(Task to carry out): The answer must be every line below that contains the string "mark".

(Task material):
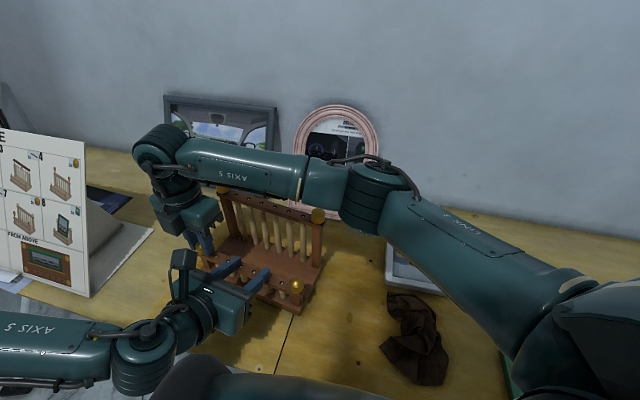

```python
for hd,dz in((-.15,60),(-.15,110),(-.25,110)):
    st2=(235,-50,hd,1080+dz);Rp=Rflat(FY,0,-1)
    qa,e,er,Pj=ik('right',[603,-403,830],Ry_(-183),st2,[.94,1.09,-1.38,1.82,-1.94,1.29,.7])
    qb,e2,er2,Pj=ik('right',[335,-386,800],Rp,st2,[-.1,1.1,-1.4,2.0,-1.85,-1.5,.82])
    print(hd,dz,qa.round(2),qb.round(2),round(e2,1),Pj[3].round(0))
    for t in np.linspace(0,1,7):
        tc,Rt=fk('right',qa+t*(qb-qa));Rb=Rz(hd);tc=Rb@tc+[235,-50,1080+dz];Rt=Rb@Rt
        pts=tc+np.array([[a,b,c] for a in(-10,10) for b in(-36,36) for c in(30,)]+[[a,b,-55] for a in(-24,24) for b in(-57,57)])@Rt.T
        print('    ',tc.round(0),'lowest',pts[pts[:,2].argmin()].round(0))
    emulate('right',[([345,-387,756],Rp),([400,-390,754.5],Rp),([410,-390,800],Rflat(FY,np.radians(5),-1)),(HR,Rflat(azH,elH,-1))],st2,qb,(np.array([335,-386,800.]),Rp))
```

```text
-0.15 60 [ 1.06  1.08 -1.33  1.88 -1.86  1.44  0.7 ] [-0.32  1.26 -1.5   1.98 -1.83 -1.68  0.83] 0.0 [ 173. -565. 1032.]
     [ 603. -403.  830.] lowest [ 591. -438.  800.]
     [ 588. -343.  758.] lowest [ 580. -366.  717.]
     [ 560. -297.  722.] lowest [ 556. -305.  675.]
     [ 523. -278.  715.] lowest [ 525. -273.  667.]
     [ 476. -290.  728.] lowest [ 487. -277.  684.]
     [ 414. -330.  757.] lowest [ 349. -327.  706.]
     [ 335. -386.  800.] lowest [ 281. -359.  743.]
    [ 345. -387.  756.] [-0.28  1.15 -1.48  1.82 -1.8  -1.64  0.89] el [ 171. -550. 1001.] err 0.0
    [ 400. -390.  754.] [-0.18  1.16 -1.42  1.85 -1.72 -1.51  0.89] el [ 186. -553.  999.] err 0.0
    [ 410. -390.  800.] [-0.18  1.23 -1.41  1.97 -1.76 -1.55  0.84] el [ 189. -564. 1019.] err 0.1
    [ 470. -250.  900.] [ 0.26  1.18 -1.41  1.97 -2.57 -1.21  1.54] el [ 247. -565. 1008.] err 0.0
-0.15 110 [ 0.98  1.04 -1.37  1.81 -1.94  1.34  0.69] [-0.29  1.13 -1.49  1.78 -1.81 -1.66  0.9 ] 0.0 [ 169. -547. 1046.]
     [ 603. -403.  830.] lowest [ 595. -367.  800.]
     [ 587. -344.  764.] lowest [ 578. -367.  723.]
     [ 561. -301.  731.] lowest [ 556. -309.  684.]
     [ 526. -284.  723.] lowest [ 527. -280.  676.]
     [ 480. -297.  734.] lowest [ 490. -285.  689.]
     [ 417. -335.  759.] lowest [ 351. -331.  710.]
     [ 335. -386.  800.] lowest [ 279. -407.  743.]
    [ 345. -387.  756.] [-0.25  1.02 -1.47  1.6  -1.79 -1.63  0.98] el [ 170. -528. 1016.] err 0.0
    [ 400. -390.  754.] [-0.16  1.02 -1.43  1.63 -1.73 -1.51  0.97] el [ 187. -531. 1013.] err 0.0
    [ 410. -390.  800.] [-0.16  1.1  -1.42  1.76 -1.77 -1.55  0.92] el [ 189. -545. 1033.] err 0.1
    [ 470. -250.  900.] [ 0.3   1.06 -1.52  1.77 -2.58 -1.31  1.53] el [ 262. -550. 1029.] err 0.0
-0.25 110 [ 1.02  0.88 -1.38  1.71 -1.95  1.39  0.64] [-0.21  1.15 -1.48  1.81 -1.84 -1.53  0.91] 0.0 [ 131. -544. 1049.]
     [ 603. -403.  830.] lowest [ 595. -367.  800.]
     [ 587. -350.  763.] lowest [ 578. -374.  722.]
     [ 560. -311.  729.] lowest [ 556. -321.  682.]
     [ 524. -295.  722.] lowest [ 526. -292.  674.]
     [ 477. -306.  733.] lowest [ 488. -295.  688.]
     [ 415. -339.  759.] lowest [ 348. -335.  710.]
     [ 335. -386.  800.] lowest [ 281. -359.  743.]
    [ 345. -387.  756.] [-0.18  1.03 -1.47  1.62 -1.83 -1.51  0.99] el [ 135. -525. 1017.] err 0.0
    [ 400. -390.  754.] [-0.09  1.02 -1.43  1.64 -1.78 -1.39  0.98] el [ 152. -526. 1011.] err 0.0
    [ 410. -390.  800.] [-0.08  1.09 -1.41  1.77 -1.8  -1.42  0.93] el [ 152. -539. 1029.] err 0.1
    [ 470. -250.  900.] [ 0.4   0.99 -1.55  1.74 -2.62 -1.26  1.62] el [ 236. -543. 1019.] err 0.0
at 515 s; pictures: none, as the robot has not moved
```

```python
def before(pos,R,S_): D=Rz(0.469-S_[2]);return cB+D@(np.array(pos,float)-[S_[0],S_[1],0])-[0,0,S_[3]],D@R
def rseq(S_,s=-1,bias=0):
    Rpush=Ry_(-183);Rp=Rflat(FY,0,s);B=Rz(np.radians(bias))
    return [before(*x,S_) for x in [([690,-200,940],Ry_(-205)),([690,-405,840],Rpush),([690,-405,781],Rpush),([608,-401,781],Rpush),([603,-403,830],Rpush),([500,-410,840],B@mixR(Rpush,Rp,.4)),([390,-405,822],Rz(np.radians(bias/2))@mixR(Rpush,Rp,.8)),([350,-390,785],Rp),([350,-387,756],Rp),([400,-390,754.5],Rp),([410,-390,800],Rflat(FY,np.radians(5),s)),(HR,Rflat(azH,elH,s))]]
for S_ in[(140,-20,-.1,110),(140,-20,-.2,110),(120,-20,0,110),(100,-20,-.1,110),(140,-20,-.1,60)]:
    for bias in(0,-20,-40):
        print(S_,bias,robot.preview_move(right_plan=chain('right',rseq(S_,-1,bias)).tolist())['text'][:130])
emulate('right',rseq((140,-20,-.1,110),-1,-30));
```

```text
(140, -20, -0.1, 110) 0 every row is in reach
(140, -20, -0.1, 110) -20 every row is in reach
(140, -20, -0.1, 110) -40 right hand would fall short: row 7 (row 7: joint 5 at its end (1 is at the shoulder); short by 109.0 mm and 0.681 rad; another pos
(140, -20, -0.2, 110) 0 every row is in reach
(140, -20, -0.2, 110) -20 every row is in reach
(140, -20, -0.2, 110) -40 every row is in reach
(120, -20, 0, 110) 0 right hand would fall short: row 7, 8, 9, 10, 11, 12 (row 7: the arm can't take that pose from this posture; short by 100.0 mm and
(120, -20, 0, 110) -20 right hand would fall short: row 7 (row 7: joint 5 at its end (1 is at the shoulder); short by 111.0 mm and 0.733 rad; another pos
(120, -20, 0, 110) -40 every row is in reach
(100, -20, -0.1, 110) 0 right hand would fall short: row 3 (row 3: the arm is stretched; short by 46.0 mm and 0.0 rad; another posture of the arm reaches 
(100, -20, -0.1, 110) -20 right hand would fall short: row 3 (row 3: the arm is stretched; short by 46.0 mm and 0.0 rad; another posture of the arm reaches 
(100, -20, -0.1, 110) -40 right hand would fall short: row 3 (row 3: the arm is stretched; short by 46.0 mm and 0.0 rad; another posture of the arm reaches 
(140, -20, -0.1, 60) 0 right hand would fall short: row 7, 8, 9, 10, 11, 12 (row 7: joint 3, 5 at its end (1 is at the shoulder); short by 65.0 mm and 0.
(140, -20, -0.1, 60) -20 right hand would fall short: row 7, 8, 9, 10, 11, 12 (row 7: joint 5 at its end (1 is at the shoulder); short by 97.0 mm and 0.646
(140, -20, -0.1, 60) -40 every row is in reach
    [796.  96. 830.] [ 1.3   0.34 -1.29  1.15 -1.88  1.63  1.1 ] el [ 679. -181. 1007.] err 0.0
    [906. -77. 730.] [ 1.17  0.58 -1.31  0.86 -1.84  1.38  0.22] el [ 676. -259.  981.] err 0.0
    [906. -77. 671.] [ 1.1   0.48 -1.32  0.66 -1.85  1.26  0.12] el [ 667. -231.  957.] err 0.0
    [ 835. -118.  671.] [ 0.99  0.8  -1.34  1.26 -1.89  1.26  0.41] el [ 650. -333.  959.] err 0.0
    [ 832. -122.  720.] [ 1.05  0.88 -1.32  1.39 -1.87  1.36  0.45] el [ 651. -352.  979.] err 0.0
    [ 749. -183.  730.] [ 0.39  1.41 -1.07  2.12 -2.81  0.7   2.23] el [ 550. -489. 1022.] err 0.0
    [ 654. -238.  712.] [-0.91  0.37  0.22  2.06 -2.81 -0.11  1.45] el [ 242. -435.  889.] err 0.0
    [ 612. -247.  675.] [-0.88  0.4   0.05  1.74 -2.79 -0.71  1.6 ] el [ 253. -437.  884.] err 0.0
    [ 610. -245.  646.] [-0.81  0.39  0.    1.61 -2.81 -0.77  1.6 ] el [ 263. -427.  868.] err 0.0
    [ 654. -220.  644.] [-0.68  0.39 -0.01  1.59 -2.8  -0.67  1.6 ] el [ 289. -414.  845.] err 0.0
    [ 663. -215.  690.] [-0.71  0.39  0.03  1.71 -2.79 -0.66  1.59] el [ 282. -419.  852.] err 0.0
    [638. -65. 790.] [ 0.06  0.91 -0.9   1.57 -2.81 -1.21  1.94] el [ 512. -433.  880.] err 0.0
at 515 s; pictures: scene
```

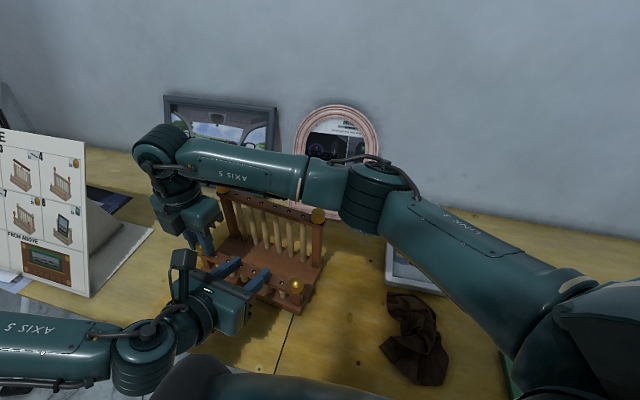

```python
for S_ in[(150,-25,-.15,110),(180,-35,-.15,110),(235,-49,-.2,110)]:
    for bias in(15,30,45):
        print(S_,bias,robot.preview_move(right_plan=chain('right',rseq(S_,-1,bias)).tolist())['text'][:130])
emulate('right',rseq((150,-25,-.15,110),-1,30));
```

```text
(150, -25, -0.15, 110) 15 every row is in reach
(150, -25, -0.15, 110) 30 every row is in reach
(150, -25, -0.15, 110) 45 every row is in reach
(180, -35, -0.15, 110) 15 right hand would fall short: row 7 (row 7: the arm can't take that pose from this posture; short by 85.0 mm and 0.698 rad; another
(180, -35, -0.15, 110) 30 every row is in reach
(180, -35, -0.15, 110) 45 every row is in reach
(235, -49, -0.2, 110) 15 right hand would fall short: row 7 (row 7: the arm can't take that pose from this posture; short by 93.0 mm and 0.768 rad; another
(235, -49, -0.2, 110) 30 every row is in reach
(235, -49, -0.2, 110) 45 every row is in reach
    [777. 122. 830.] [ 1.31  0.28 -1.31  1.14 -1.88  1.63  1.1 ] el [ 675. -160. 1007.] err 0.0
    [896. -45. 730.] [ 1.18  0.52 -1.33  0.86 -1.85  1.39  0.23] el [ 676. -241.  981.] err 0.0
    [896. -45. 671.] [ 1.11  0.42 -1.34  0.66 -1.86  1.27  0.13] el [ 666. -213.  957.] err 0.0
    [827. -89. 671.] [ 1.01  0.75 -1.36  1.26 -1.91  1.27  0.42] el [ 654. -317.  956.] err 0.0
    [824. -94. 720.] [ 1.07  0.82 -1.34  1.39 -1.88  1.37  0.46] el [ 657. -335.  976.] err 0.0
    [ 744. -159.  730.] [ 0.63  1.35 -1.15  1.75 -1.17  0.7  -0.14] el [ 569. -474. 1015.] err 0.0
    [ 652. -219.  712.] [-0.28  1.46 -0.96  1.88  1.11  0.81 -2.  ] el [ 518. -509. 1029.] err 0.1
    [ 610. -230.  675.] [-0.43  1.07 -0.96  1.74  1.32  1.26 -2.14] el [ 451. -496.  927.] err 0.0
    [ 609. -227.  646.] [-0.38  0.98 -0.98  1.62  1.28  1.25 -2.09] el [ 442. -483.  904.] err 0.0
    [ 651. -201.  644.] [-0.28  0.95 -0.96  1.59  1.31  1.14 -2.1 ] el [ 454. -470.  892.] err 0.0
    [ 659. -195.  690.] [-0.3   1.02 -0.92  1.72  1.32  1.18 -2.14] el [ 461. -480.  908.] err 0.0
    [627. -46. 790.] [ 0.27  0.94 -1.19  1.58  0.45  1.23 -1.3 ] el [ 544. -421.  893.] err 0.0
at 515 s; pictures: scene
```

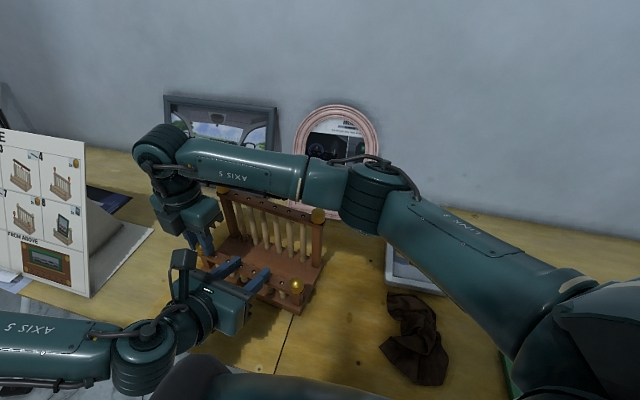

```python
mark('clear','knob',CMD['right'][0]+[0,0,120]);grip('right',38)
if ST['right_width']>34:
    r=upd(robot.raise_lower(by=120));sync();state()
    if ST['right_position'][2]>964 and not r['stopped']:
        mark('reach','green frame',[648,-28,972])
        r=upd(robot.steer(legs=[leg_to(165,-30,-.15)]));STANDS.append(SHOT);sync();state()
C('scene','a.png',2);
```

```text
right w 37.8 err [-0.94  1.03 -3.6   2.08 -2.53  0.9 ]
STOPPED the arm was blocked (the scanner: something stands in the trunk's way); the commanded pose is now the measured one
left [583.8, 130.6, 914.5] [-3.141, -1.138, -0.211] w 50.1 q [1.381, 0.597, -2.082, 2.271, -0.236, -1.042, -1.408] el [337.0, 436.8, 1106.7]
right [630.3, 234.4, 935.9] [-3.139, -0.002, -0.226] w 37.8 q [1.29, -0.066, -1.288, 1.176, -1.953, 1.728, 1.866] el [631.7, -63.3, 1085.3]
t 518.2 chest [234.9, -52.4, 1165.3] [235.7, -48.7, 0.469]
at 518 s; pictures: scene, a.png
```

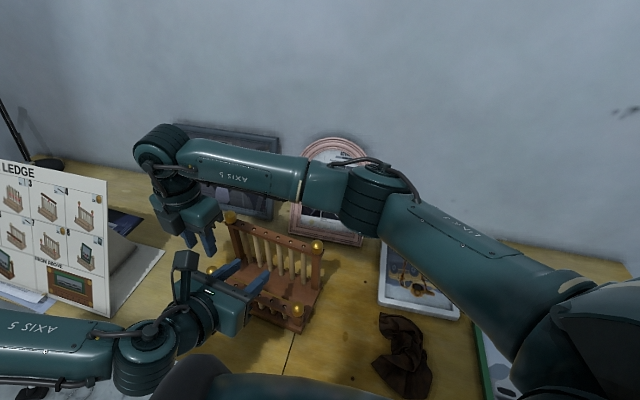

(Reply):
mark('clear','knob',CMD['right'][0]+[0,0,120]);grip('right',38)
        mark('reach','green frame',[648,-28,972])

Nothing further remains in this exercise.